Nouvelles pistes pour prévenir ALZHEIMER

À juste titre la maladie d’Alzheimer fait peur, que ce soit pour soi-même, quand passent les années, ou pour les membres de sa famille. Au fur et à mesure qu’avancent les recherches sur cette redoutable maladie, on s’aperçoit qu’elle ne représente pas une fatalité due, par exemple, à l’âge ou aux aléas de la vie. Et l’on a également établi aujourd’hui que son origine n’est pas uniquement endogène, liée à l’état physique et au capital génétique de la personne, mais que l’environnement, au sens le plus large, joue aussi un rôle important.

Une étude scientifique, publiée voici quelques jours dans la revue « British Medical Journal », et portant sur près de 1500 patients vivant dans la région de Montpellier suivis pendant dix ans, a mis en évidence qu’il existe non pas une, mais des stratégies pour diminuer significativement les risques d’être atteint de la maladie. Cette étude a été menée par une équipe de chercheurs français de l’Inserm (Institut national de la santé et de la recherche médicale), sous la direction de Karen Ritchie. Trois fronts de lutte principaux se dégagent de cette importante étude, bien que la correction des autres facteurs de risque, déjà connus depuis des années, c’est-à-dire maladies cardiovasculaires, consommation excessive d’alcool, diabète et niveau intellectuel bas doivent continuer à être prise en considération.

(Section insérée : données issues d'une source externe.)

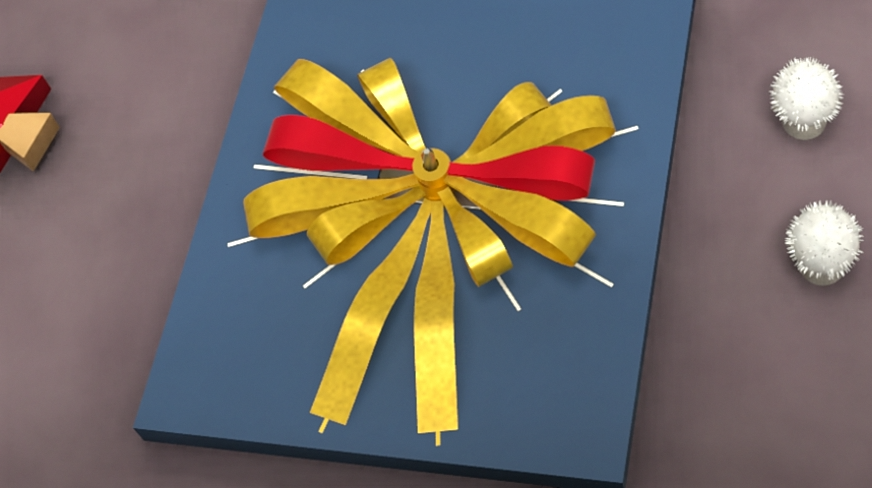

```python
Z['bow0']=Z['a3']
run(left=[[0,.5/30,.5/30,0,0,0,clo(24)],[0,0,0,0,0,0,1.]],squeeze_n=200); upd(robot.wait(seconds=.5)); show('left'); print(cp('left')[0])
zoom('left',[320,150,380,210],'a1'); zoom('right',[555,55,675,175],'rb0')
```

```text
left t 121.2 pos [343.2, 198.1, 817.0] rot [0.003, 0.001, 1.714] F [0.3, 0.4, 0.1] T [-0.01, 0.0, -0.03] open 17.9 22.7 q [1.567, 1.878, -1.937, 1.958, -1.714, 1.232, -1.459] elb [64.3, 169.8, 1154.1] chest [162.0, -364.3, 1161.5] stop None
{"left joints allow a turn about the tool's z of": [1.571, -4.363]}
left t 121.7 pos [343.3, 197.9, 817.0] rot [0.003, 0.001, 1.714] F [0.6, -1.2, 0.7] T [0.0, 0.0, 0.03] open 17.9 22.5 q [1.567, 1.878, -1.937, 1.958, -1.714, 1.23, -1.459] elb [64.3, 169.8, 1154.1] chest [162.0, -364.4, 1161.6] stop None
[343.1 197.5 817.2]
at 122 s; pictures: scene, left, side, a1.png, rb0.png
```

Éviter la dépression. Celle-ci apparaît comme un facteur de risque déterminant dans la survenue de la maladie d’Alzheimer. Elle y est associée dans 70 % des cas ! Les chercheurs affirment donc que le traitement précoce de la dépression pourrait réduire de 10 % le risque d’Alzheimer.

Importante, l’hygiène de vie. Et ce volet de prévention comporte plusieurs facettes. Sont des facteurs de risque avérés, tout d’abord, le manque d’activité physique, malheureusement souvent fréquent ; ensuite, un taux de graisses élevé dans l’organisme, ainsi qu’un prédiabète ou un diabète (production d’insuline modifiée). Donc, il faut réduire sa consommation de viande et de graisses animales (ces dernières au profit des « bonnes » graisses végétales, huiles d’olive, colza, lin, noix) et BOUGER ! Toutes ces mesures réduisent, selon l’étude, le risque de 11 %.

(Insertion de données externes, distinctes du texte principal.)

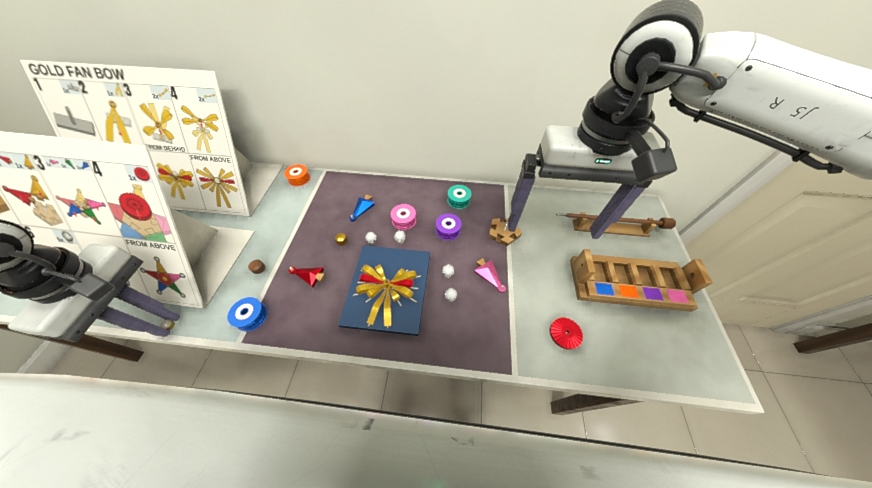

Autre élément environnemental, l’activité intellectuelle. Ne plus stimuler son cerveau ouvre la porte à la maladie. Mesures à prendre : oublier le plus possible la télé au profit de jeux, mots croisés ou autres, lectures, visites d’expositions, sorties, mais aussi de la vie sociale (associations, groupes d’activités, etc.). Tout cela pouvant réduire les risques de 18 %. Vous le voyez, les moyens de lutte sont à votre portée. L’étude ne portait pas sur ce sujet. Mais vous pouvez ajouter une supplémentation bien ciblée : oméga 3, antioxydants comme coenzyme Q10, MSM, SOD, polyphénols, etc., demandez conseil à votre pharmacien.